The comparison result of the phase comparator 35 is the high-frequency signal generator.
This is fed back to 11 to form a PLL (phase synchronization) circuit. In the configuration of the PLL circuit, since only the phase of the ultrasonic signal is fed back, no malfunction occurs due to the high-frequency signal.

For example, if the driving frequency is higher than the resonance frequency, the ultrasonic signal has a voltage phase leading the current phase,
Accordingly, the output voltage of the phase comparator 35 decreases in the negative direction.
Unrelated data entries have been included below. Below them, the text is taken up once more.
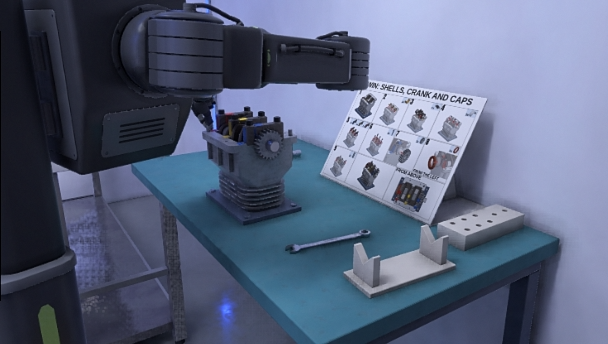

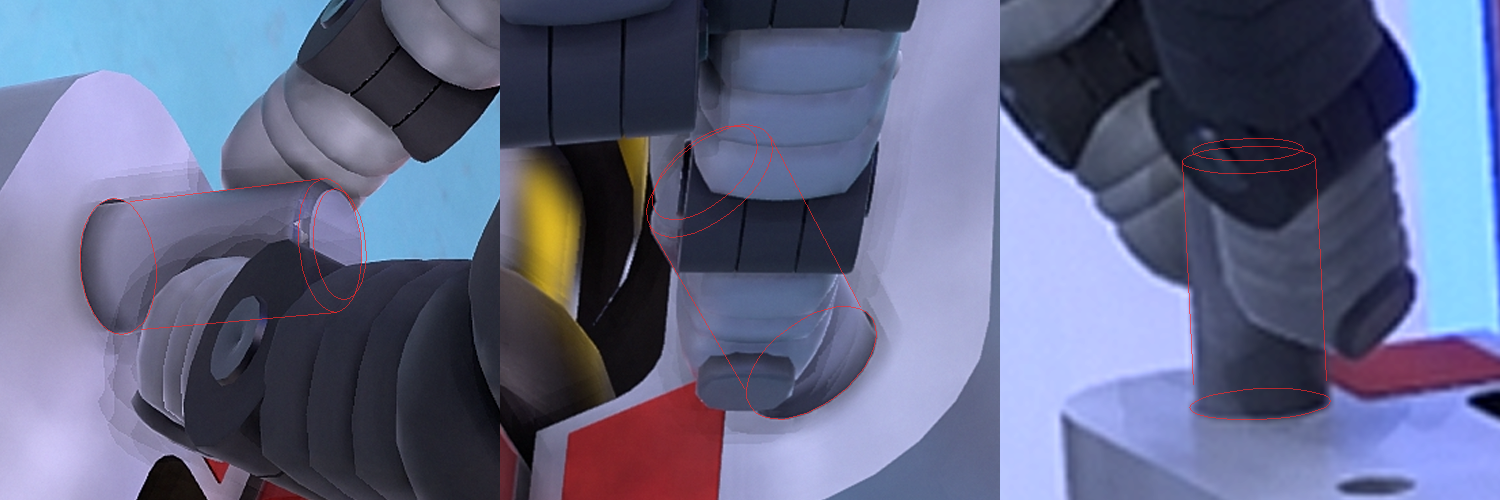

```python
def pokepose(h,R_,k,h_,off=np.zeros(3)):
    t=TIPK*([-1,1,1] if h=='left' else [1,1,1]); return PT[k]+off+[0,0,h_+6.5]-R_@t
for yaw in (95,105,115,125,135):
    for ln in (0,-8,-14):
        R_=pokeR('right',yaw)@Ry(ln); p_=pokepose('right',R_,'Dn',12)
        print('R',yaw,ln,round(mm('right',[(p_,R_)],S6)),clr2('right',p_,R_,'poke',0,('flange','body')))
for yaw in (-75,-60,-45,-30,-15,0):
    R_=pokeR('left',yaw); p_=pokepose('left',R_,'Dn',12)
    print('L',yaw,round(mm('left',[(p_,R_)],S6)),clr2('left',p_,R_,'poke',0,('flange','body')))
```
Then, the oscillation frequency of the ultrasonic signal generator 11 decreases, and the frequency of the ultrasonic signal approaches the resonance frequency.

Thus, the ultrasonic transducer 2 is driven at the resonance point (the phase difference between the voltage and the current is zero degree), and the energy conversion efficiency is increased.

The present invention is not limited to the above embodiments, and various modifications can be made without departing from the scope of the invention.

[Effects of the Invention] As described above, according to the present invention, an ultrasonic transducer, an ultrasonic transmitter for transmitting ultrasonic vibration of the ultrasonic transducer to a portion to be treated, and an ultrasonic transducer drive Signal generating means for generating an ultrasonic signal for use, high-frequency signal generating means for generating a high-frequency ablation high-frequency signal, high-frequency signals emitted from the high-frequency signal generating means, and ultrasonic waves emitted from the ultrasonic signal generating means Synthesizing means for synthesizing the signal and
Amplifying means for amplifying the output of the synthesizing means, and separating means for separating the output of the amplifying means into an ultrasonic signal and a high-frequency signal, and the ultrasonic signal separated by the separating means is supplied to the ultrasonic transducer. Since the high-frequency signal to be given and separated is given to the ultrasonic transmission body, the ultrasonic treatment function and the high-frequency cauterization function can be performed without increasing the size and weight and increasing the power consumption. You can have
It is possible to provide an ultrasonic treatment apparatus capable of performing a prompt and smooth treatment without interruption.

[Brief description of the drawings]

FIG. 1 is a diagram showing a configuration of a first embodiment of the present invention, FIG. 2 is a diagram showing a configuration of a second embodiment of the present invention, and FIG. 3 is a diagram showing a configuration of a third embodiment of the present invention. FIG. 4 is a diagram showing signal waveforms at various parts in FIG. DESCRIPTION OF SYMBOLS 1 ... handpiece, 2 ... ultrasonic vibrator, 3 ... horn (ultrasonic transmitter), 4 ... probe (ultrasonic transmitter), 6 ... patient electrode, 7 ... separation filter (separation means) 8) Output transformer 9 Amplification circuit 13 Synthesis circuit (synthesis means) 11 Ultrasonic signal generator 12
High frequency signal generator.

Claims (1)

(57) [Claims] 1. An ultrasonic transducer, an ultrasonic transmitter for transmitting ultrasonic vibration of the ultrasonic transducer to a portion to be processed, and an ultrasonic signal generating means for generating an ultrasonic signal for driving the ultrasonic transducer. High-frequency signal generating means for generating a high-frequency ablation high-frequency signal; synthesizing means for synthesizing the high-frequency signal emitted from the high-frequency signal generating means with the ultrasonic signal emitted from the ultrasonic signal generating means; Amplifying means for amplifying the output of the, comprising separating means for separating the output of the amplifying means into an ultrasonic signal and a high-frequency signal, giving the ultrasonic signal separated by the separating means to the ultrasonic transducer, An ultrasonic processing apparatus, wherein the separated high-frequency signal is applied to the ultrasonic transmitter.